ONTARIO
SUPERIOR COURT OF JUSTICE
COURT FILE NO.: 4999 998 10 01933G
DATE: 20120329
B E T W E E N:
HER MAJESTY THE QUEEN
C. Zary and M. Cullen, for the Federal Crown
- and -
DOREEN TENNINA
No one appearing
HEARD: March 27, 2012
RULING
GILMORE J.
OVERVIEW
[ 1 ] The Crown brings an application pursuant to sections 475 and 598 of the Criminal Code . In brief, the Crown seeks a ruling that the trial in this matter has commenced and that the accused has absconded. The Crown seeks to conduct the trial of the accused in her absence.
[ 2 ] On March 27, 2012, the court heard evidence from Kevin Smith of York Regional Police and Hilary Cummings from Canada Revenue Agency with respect to the whereabouts of the accused in this matter.
[ 3 ] The matter was then adjourned to April 2, 2012 for a ruling on the Crown’s application and to determine the future direction of this case.
BACKGROUND
[ 4 ] The accused was charged in November 2008 with two counts of fraud over $5,000.00. The alleged fraud relates to the accused submitting false carrying charges and charitable donation amounts and receipts with income tax returns that she prepared for her clients. This resulted in the lowering of taxes owed by her clients and the Government of Canada paying out refund amounts to which the accused’s clients were not entitled. Over 4,235 tax returns were involved with an understated tax liability of over $10 million. The second fraud charge relates to the unreported income of the accused’s company resulting in evasion of $636,000.00 in income taxes.
[ 5 ] After a preliminary inquiry, the accused was committed to trial on December 14, 2010. Dates for the pre-trial motions and trial were set on June 7, 2011 with pre-trial motions to commence February 6, 2012 and the trial on March 19, 2012. Pre-trial motions did not commence on February 6, 2012 due to the accused’s illness. They commenced on February 27, 2012.

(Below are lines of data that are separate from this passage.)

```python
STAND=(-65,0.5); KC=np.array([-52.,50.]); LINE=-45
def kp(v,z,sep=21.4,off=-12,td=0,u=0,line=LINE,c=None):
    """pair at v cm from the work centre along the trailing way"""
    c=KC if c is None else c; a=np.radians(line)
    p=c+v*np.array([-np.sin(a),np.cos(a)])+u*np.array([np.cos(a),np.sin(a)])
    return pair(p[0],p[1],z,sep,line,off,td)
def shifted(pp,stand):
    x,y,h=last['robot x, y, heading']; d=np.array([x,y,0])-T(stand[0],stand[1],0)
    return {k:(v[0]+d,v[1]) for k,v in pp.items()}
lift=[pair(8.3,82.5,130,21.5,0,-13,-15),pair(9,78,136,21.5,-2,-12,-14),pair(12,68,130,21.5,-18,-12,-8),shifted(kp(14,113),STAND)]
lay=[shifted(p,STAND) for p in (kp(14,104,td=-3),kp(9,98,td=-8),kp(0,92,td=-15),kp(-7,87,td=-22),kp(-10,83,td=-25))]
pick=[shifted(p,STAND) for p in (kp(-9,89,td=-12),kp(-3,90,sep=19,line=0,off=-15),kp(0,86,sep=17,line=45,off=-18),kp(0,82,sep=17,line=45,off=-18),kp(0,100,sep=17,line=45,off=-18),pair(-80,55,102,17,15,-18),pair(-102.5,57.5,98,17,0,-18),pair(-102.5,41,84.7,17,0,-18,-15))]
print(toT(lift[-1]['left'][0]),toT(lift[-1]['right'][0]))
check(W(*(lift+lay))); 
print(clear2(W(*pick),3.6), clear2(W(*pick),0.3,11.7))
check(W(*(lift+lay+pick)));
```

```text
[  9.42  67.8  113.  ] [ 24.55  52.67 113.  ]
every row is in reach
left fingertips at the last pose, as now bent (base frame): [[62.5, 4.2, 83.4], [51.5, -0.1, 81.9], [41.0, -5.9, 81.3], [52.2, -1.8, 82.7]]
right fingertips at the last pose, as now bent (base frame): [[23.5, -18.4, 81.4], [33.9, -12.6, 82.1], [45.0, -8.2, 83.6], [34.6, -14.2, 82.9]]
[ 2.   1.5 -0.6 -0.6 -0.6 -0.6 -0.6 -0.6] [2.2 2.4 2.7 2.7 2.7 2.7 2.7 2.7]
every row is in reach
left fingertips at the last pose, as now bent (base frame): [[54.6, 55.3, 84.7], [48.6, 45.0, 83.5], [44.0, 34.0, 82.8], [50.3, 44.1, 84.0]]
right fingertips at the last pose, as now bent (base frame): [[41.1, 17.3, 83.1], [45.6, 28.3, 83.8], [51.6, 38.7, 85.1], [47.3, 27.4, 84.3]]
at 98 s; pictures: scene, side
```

[ 6 ] On March 1, 2012, the court orally dismissed the Respondent’s Charter motions and provided the accused with materials and information with respect to conducting a jury trial as a self-represented accused. The matter was returned on March 9, 2012 to allow the Respondent time to digest the written materials and answer any questions that she may have had with respect to that information. Further information was also provided to the accused, in particular, a guide for the accused to assist her in the mechanics of selecting a jury. The accused was present when the court ordered the matter to return on March 19, 2012. All parties were to have their witnesses present on that date so that they could be bound over. Jury selection was set for March 20, 2012.
[ 7 ] Resolution discussions were held with Boswell J. in this matter on March 16, 2012 at 9:30 a.m. Boswell, J. confirmed the requirement of the accused’s presence on March 19, 2012. The accused was present on March 16, 2012.
[ 8 ] On March 19, 2012, witnesses attended as summonsed and were bound over as required. The accused, however, did not appear on March 19, 2012. At that time, a warrant for her arrest was issued pursuant to section 597 of the Criminal Code . All parties were requested to return on March 20, 2012 for jury selection. On March 20, 2012, the jury panel was present but the accused was not. The matter was put over to March 27, 2012 to allow the authorities time to apprehend the accused.
[ 9 ] On March 27, 2012, the jury panel was again present but the accused did not appear. The jury panel was dismissed. The Crown filed the within Application seeking a finding that the accused had absconded and that the trial had commenced, and further that the trial should proceed in the absence of the accused without a jury pursuant to section 475(1)(i) and section 598 of the Code .
[ 10 ] The Crown sent notice of this application to the accused at her last known email address on March 23, 2012. No response has been received.
EVIDENCE ON THE APPLICATION
[ 11 ] The Crown provided the Affidavit Carole Cushnie and Hilary Cummings. The Crown called Constable Kevin Smith of York Regional Police and Ms. Cummings as witnesses on the Application.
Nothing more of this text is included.